Akwugo Emejulu joined the Department of Sociology at the University of Warwick in February 2017 as Professor of Sociology. Previously, she was Senior Lecturer and the founding Programme Director of the MSc Social Justice and Community Action at the University of Edinburgh.
She has studied and been engaged in grassroots activism/organizing in both the United States and Britain. Akwugo Emejulu completed her PhD as a political sociologist from the University of Strathclyde. Her projects include “Minority Women’s Activism in Tough Times” with Dr. Leah Bassel. Akwugo Emejulu is committed to investigating the social and economic inequalities and specifically how these inequalities interact with diverse intersecting positions of race, ethnicity, and gender.
She has research interests in two main areas: investigating ethnic and gender inequalities in a comparative perspective and exploring expressions of political identity and agency within the micro-politics of community development and community organising. She is currently the co-principal investigator for comparative research project 'Minority Women in Tough Times' which examines minority and migrant women's activism against austerity in France and the United Kingdom.
Aminata Cairo is the Lector of Inclusive Education at the The Hague University of Applied Sciences, a former Policy Officer of Diversity and Inclusion at the University of Leiden, and before that an Associate Professor of Anthropology at Southern Illinois University Edwardsville.
Aminata Cairo is the first Policy Officer of Diversity and Inclusion at the University of Leiden in the Netherlands. Originally from Suriname, she was raised in the Netherlands.

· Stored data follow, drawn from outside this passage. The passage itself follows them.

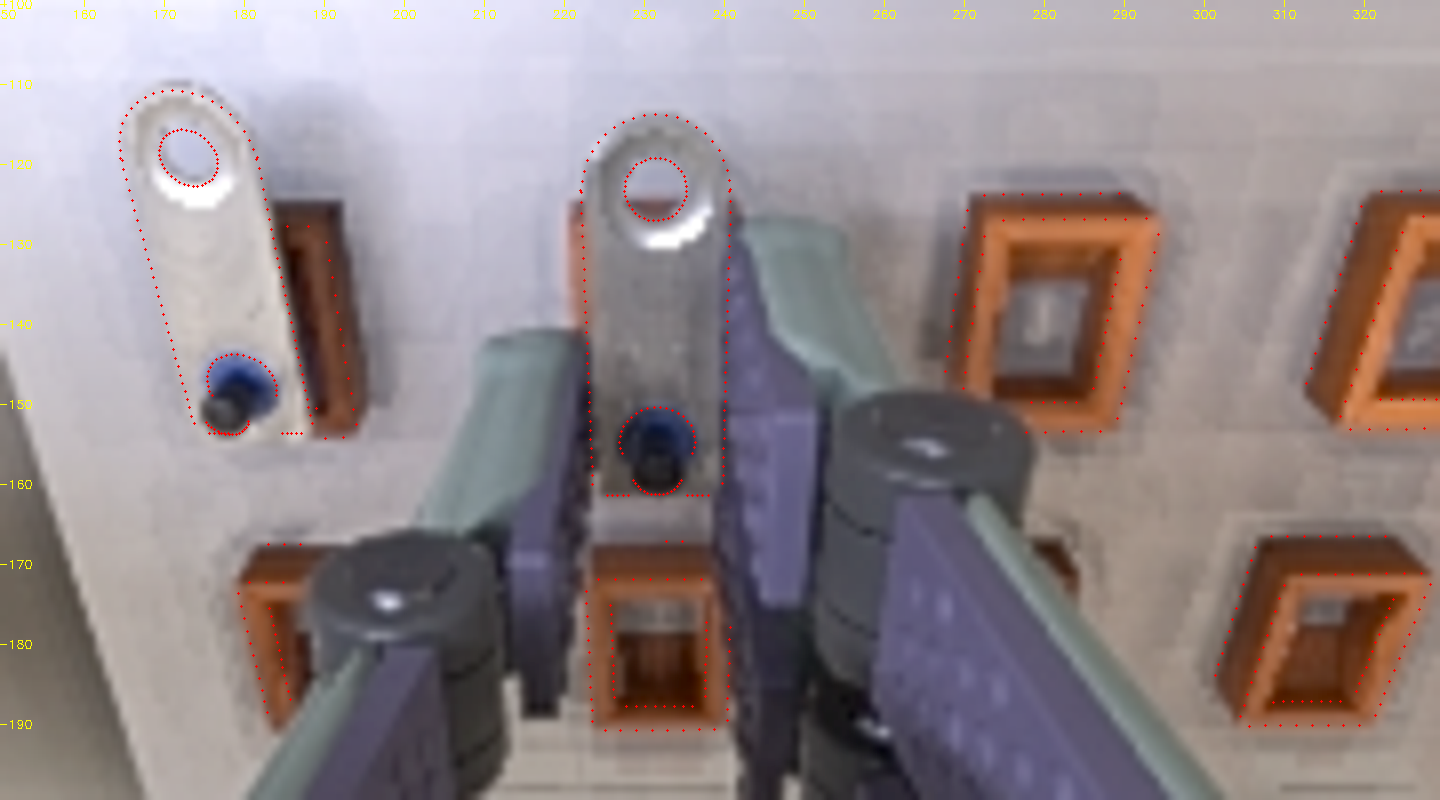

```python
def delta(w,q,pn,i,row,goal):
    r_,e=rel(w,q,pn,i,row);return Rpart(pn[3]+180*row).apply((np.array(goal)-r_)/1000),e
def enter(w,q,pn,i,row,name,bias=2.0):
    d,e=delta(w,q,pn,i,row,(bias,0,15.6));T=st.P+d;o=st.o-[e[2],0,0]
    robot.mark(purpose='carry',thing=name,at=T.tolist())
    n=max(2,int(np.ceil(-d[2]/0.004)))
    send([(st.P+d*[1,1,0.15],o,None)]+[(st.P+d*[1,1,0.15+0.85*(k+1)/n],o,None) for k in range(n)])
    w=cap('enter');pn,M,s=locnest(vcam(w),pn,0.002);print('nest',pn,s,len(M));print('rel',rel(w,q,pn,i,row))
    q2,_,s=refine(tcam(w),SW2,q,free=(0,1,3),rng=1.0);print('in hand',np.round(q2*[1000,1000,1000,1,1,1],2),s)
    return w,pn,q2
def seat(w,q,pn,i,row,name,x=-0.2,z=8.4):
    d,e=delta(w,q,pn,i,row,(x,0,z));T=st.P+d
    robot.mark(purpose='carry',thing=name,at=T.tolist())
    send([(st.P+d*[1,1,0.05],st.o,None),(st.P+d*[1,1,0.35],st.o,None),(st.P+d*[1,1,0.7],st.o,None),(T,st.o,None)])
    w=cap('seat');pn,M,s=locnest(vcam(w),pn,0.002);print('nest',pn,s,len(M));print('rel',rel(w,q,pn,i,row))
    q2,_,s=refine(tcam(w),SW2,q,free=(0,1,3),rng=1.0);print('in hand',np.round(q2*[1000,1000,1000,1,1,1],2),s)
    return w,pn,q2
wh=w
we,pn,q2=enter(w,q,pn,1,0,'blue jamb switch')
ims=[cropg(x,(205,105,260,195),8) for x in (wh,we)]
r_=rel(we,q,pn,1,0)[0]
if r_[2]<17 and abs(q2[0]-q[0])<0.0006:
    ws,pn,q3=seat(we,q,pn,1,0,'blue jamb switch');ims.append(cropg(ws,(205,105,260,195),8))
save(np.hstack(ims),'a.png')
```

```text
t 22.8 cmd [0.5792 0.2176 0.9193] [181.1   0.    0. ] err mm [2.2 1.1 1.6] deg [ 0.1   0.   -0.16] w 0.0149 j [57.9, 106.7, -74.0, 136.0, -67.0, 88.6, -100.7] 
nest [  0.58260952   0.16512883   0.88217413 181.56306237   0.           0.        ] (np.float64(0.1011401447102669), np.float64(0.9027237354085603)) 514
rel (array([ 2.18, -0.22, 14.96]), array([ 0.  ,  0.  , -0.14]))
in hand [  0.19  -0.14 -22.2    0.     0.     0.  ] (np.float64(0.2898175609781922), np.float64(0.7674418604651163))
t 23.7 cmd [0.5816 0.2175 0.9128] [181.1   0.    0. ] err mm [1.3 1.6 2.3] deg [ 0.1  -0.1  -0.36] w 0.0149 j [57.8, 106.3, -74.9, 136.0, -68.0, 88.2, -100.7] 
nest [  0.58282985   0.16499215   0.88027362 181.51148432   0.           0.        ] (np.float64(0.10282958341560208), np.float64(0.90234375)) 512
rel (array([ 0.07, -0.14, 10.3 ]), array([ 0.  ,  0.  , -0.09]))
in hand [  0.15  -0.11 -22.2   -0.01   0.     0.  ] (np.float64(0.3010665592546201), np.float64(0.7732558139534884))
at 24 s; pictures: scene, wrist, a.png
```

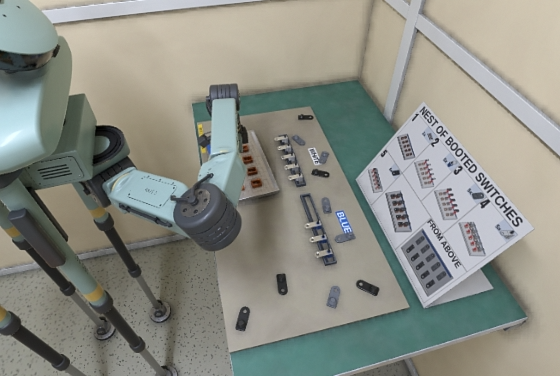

Aminata Cairo pursued her higher education in the United States and obtained a Bachelor's Degree in Physical Education with a minor in Psychology from Berea College, and a Master’s Degree in Clinical Psychology from Eastern Kentucky University. After working several years as a therapist in community mental health she returned to the University of Kentucky to pursue a second Master’s and Ph.D. Degree in Medical Anthropology with a special interest in Mental Health and Culture.
Jack Halberstam is Professor of Gender Studies and English at Columbia University. Halberstam is the author of five books including: Skin Shows: Gothic Horror and the Technology of Monsters (Duke UP, 1995), Female Masculinity (Duke UP, 1998), In A Queer Time and Place (NYU Press, 2005), The Queer Art of Failure (Duke UP, 2011) and Gaga Feminism: Sex, Gender, and the End of Normal (Beacon Press, 2012) and has written articles that have appeared in numerous journals, magazines and collections. Halberstam has co-edited a number of anthologies including Posthuman Bodies with Ira Livingston (Indiana University Press, 1995) and a special issue of Social Text with Jose Munoz and David Eng titled “What’s Queer About Queer Studies Now?” Jack is a popular speaker and gives lectures around the country and internationally every year. Lecture topics include: queer failure, sex and media, subcultures, visual culture, gender variance, popular film, animation. Halberstam is currently working on several projects including a book titled WILD THING on queer anarchy, performance and protest culture, the visual representation of anarchy and the intersections between animality, the human and the environment.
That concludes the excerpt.